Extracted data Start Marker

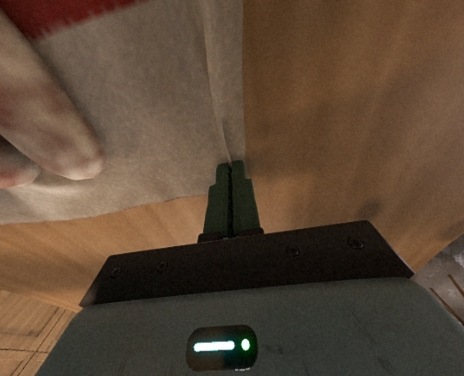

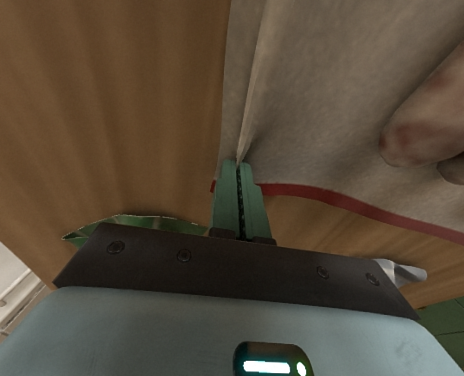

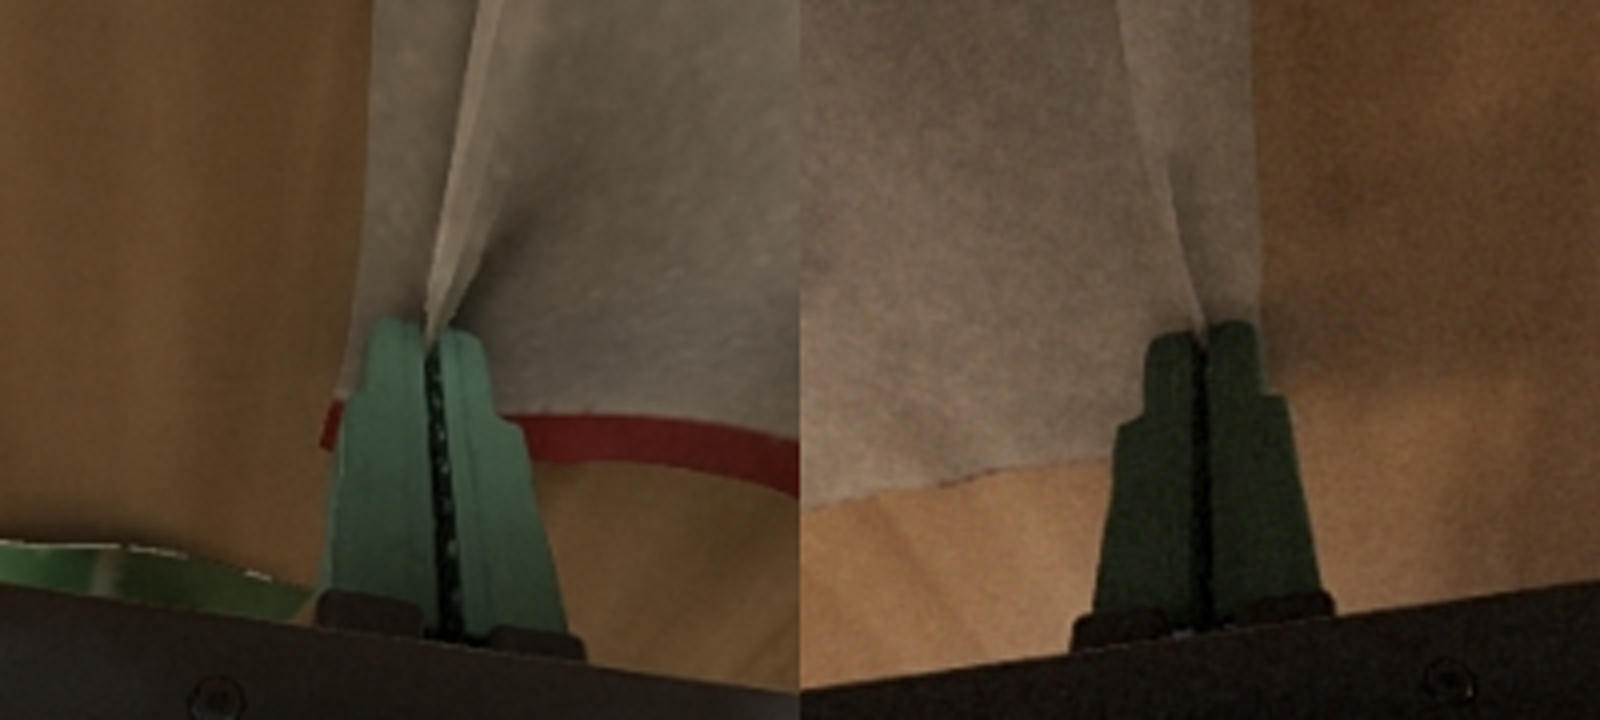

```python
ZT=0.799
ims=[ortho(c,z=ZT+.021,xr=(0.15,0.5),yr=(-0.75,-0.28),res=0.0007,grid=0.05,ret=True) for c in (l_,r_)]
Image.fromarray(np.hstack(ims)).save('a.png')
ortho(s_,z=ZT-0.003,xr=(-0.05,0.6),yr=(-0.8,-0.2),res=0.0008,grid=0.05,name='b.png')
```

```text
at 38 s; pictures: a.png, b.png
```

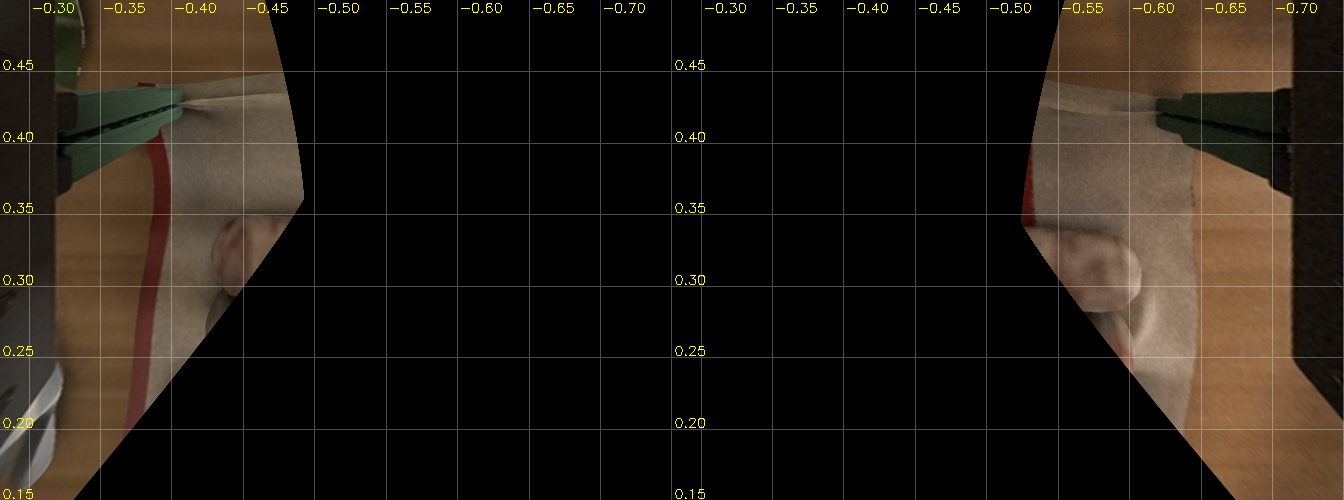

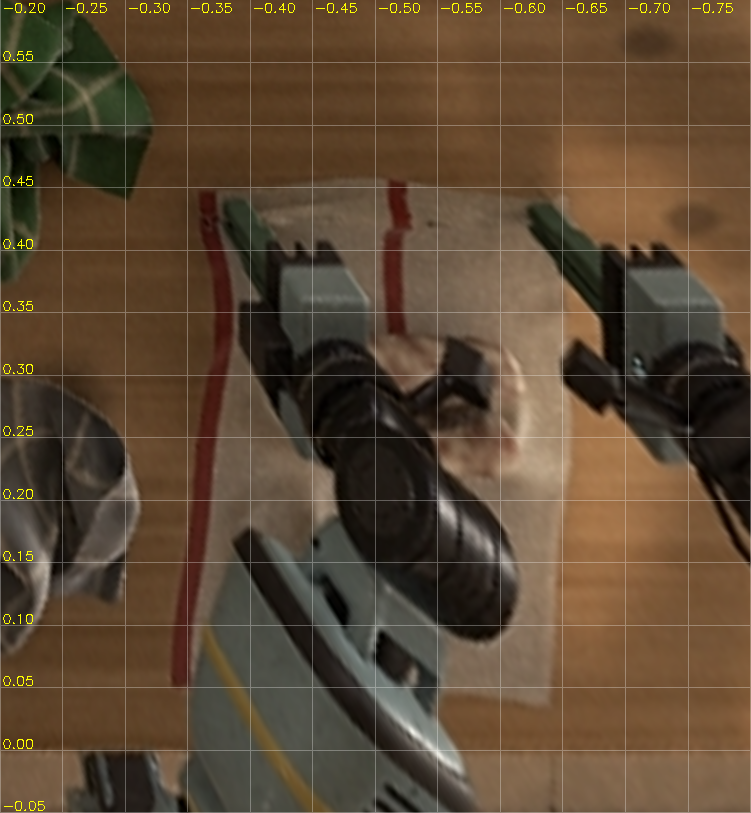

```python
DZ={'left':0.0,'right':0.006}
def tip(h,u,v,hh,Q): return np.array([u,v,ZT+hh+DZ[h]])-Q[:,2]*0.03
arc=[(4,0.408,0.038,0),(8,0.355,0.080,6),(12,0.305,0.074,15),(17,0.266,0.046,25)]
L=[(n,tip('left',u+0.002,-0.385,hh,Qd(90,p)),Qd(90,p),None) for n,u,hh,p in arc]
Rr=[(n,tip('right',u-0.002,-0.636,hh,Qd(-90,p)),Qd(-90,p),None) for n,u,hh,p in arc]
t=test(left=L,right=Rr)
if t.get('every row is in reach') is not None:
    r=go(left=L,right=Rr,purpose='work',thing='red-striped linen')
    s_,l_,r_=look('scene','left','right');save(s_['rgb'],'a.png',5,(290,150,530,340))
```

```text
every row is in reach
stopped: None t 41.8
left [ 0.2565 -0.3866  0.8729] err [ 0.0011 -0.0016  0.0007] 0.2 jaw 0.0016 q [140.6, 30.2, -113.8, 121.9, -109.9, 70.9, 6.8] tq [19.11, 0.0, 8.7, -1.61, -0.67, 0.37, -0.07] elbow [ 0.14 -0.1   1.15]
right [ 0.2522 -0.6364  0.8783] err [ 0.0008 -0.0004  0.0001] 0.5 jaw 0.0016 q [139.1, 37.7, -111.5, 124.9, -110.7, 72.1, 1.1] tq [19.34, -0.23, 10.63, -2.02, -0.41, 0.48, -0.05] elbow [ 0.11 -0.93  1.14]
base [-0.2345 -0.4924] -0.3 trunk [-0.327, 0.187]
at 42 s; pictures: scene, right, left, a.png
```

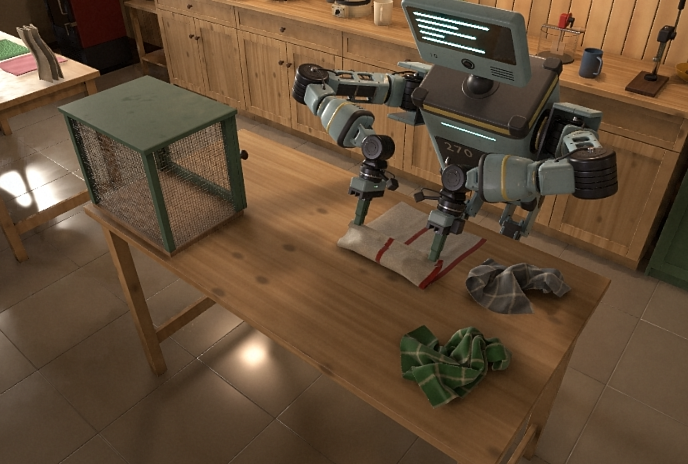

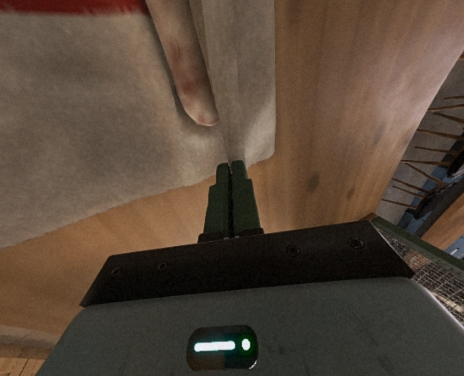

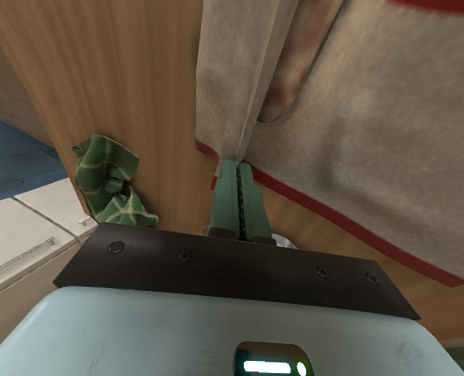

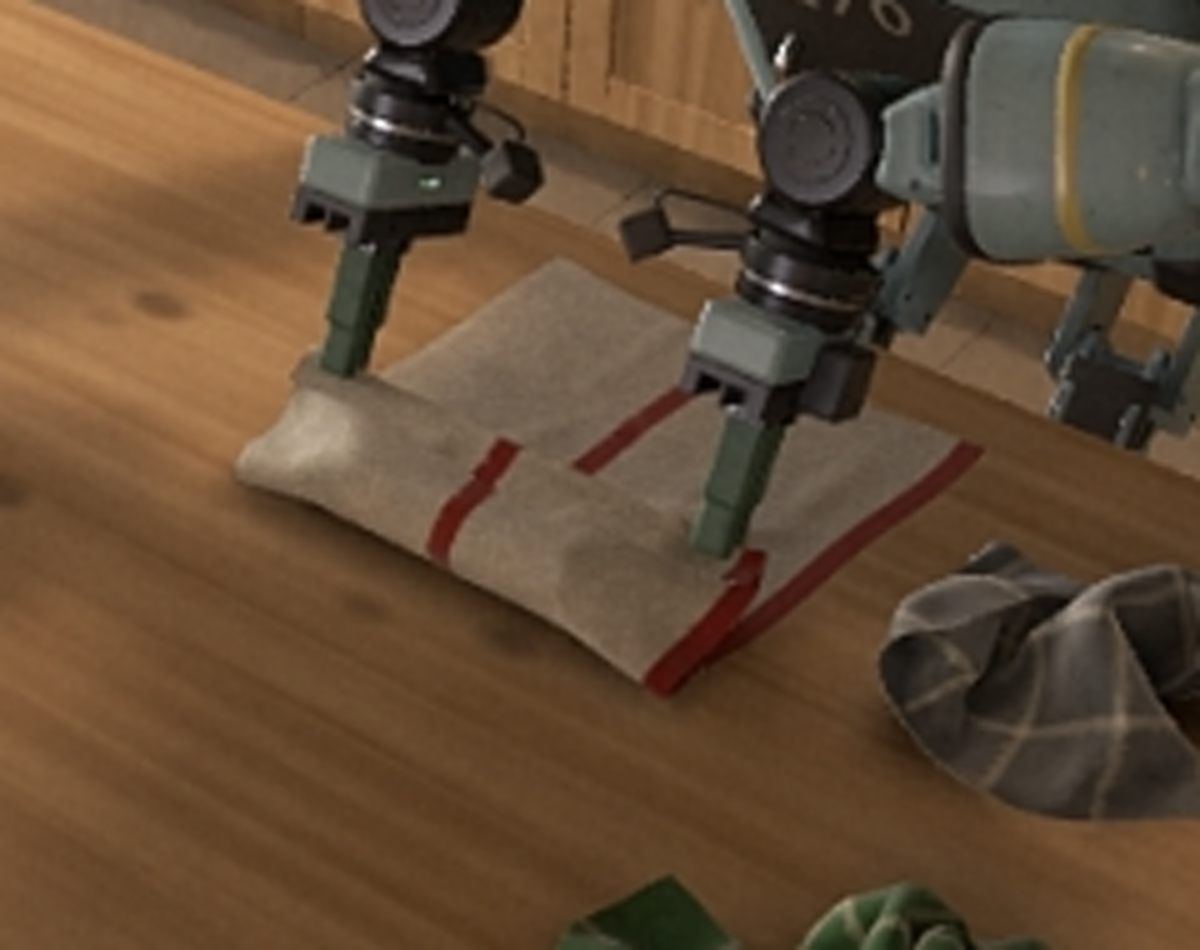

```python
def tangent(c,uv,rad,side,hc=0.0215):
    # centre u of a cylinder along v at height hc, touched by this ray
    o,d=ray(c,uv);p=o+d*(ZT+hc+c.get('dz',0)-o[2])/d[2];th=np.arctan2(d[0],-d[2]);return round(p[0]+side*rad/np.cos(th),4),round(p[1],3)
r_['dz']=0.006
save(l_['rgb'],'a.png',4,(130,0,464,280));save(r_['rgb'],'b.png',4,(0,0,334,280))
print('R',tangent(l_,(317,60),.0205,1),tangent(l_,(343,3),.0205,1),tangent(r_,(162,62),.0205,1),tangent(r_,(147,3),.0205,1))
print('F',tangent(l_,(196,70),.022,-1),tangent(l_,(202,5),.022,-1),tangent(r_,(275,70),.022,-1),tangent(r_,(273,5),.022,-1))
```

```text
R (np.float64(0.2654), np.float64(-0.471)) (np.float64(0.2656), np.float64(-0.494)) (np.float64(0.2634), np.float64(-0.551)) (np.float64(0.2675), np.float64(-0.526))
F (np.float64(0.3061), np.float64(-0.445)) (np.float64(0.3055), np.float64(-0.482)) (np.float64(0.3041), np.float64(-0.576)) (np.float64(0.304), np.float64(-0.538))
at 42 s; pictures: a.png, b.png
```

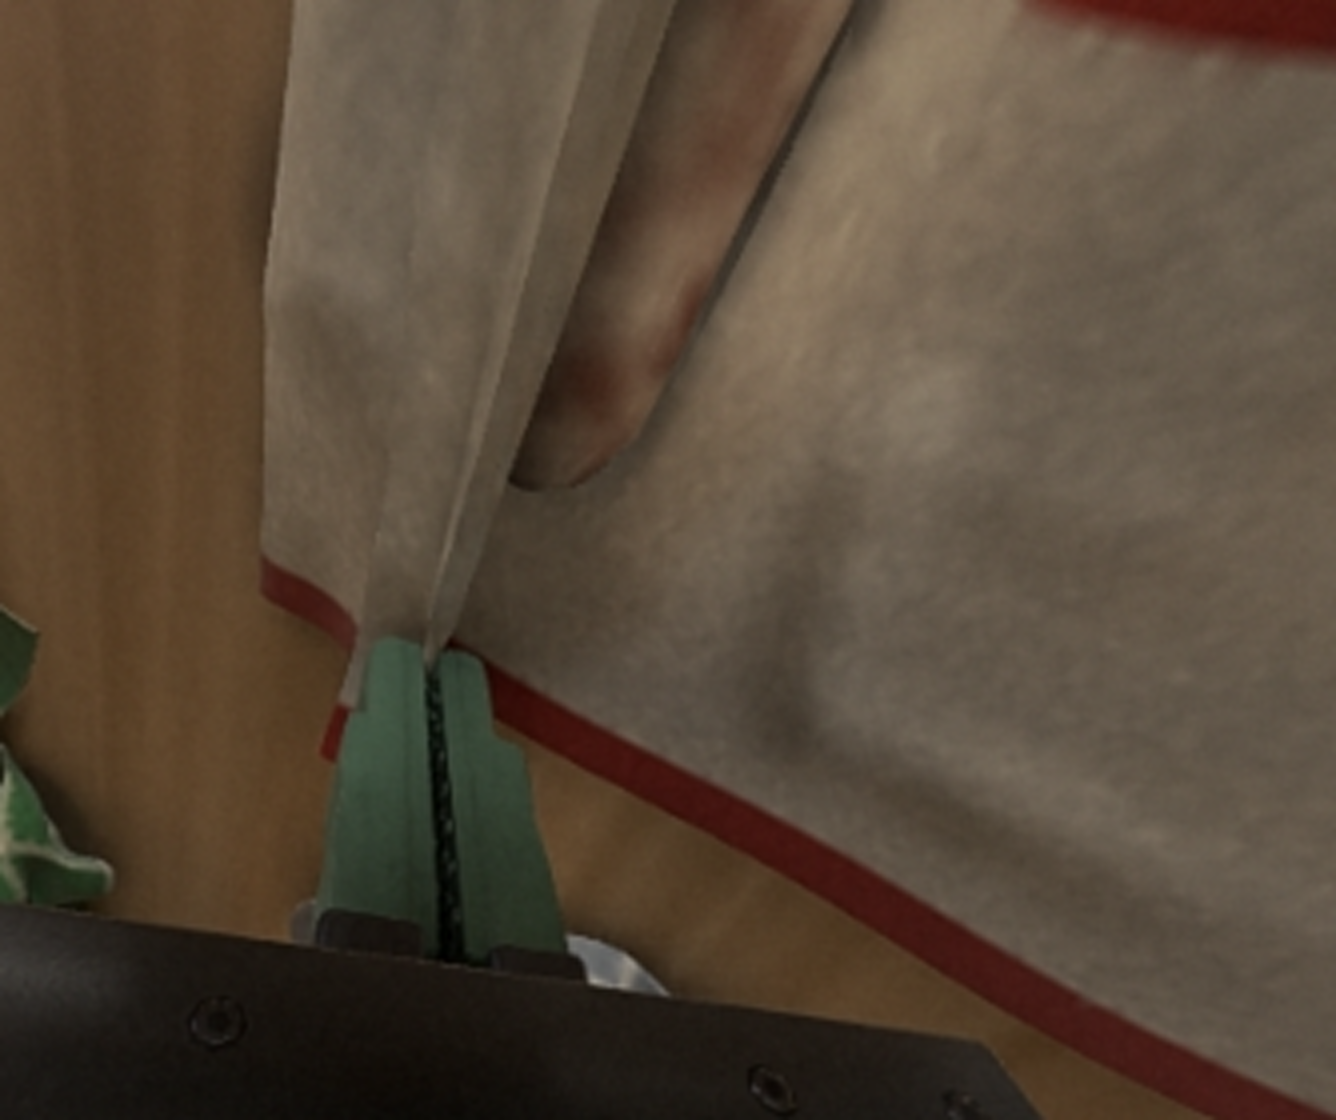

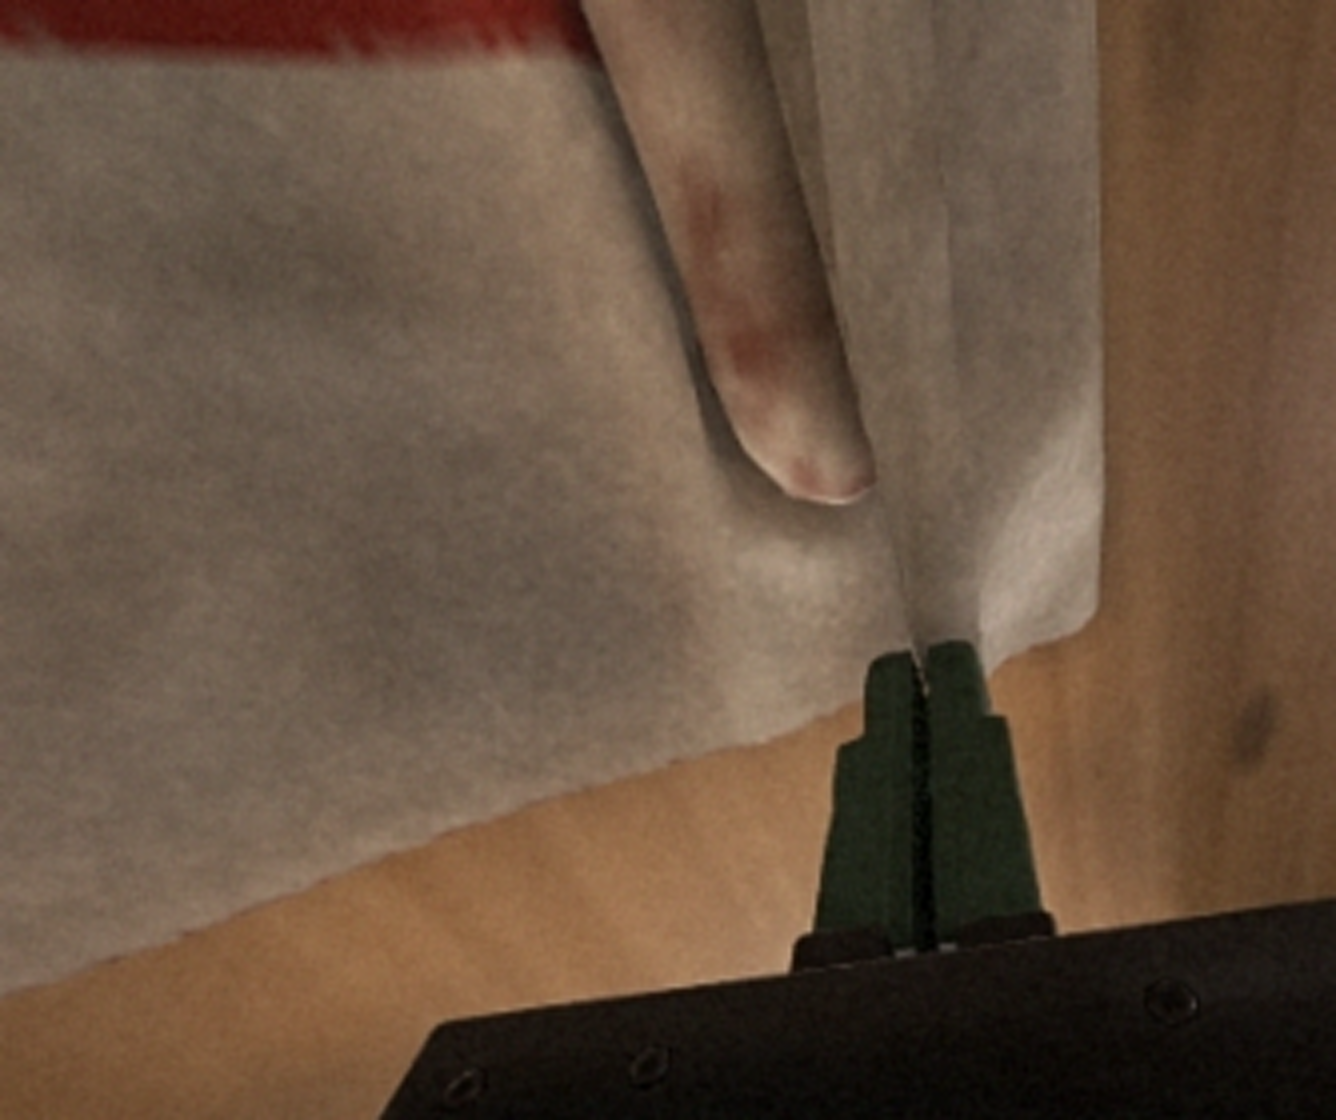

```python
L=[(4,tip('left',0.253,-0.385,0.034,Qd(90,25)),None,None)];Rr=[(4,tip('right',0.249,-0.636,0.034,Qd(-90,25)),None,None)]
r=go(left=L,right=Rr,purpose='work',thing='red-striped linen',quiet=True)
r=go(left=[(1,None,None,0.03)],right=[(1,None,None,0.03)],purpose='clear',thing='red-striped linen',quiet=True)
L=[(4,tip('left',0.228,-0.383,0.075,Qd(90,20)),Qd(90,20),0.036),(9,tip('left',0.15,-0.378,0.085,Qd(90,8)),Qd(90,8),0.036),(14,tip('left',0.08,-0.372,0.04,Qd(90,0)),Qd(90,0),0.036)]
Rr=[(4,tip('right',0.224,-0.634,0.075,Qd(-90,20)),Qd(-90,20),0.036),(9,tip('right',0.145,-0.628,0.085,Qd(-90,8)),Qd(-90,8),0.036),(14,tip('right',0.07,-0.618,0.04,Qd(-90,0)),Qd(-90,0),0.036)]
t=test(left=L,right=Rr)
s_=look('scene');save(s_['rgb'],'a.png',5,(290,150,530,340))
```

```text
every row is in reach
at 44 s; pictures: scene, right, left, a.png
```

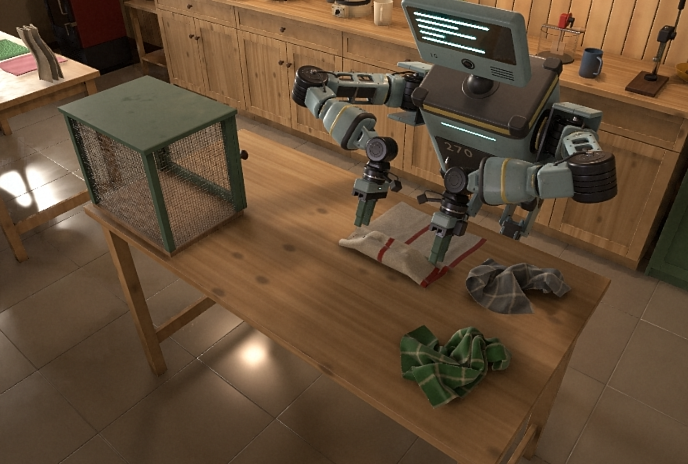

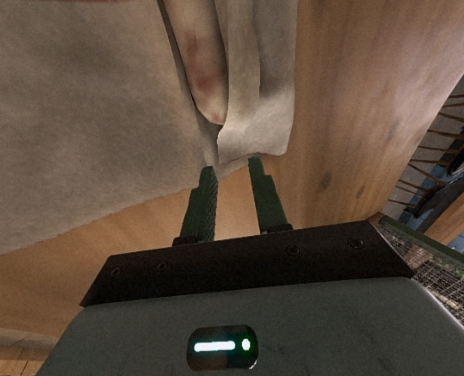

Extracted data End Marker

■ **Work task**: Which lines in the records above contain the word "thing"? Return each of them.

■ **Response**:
    r=go(left=L,right=Rr,purpose='work',thing='red-striped linen')
r=go(left=L,right=Rr,purpose='work',thing='red-striped linen',quiet=True)
r=go(left=[(1,None,None,0.03)],right=[(1,None,None,0.03)],purpose='clear',thing='red-striped linen',quiet=True)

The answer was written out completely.